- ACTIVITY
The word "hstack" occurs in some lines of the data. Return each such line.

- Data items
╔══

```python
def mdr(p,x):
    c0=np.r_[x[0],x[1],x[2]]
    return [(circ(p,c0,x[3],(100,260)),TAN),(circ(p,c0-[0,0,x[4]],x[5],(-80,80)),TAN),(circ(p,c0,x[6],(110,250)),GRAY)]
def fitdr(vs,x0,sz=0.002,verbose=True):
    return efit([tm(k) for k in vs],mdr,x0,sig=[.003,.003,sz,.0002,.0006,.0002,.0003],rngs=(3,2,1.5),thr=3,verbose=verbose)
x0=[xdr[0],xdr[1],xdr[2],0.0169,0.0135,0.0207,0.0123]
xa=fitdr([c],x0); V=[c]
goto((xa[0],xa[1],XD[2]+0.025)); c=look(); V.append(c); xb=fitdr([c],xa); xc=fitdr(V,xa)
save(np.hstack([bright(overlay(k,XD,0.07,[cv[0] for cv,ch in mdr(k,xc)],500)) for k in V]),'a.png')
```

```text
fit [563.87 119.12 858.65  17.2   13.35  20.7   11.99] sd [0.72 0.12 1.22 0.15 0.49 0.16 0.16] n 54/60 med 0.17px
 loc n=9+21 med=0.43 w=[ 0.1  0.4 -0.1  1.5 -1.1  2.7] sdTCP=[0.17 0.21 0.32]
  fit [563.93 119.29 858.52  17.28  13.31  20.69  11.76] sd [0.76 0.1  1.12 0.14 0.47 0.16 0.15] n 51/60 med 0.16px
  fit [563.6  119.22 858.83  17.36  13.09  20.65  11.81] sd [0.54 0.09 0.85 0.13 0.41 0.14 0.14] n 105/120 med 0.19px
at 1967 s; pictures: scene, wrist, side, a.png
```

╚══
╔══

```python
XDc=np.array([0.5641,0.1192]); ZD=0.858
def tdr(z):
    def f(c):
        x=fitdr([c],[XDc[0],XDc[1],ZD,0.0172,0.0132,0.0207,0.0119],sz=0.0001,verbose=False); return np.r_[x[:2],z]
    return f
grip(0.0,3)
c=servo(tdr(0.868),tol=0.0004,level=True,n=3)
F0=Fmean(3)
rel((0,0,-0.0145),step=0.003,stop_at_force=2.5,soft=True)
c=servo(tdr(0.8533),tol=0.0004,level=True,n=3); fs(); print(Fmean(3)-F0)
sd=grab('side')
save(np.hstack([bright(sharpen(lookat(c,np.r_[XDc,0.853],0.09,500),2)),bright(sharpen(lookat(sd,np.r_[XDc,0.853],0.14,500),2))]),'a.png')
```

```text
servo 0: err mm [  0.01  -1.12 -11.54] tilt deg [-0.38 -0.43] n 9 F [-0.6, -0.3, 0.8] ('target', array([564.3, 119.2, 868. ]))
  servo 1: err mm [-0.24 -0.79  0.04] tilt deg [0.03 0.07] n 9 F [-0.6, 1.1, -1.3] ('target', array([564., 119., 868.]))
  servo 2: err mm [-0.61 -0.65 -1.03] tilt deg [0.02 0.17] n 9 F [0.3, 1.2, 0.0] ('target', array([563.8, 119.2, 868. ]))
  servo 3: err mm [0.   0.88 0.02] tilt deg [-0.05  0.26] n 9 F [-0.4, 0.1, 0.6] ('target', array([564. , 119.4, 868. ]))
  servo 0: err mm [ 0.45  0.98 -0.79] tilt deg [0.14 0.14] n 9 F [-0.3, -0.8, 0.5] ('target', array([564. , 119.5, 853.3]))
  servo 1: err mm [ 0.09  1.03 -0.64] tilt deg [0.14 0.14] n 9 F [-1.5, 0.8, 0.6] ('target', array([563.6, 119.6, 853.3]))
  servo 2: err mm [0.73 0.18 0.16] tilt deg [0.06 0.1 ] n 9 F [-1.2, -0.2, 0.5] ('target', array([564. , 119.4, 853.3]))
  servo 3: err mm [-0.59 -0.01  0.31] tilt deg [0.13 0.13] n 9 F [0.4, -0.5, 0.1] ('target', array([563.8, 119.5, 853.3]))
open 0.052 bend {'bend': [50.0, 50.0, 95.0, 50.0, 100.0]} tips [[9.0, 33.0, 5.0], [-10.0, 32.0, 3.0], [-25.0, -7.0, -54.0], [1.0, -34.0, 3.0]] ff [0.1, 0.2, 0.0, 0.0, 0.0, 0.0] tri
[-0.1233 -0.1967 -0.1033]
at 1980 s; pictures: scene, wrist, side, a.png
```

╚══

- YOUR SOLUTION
save(np.hstack([bright(overlay(k,XD,0.07,[cv[0] for cv,ch in mdr(k,xc)],500)) for k in V]),'a.png')
save(np.hstack([bright(sharpen(lookat(c,np.r_[XDc,0.853],0.09,500),2)),bright(sharpen(lookat(sd,np.r_[XDc,0.853],0.14,500),2))]),'a.png')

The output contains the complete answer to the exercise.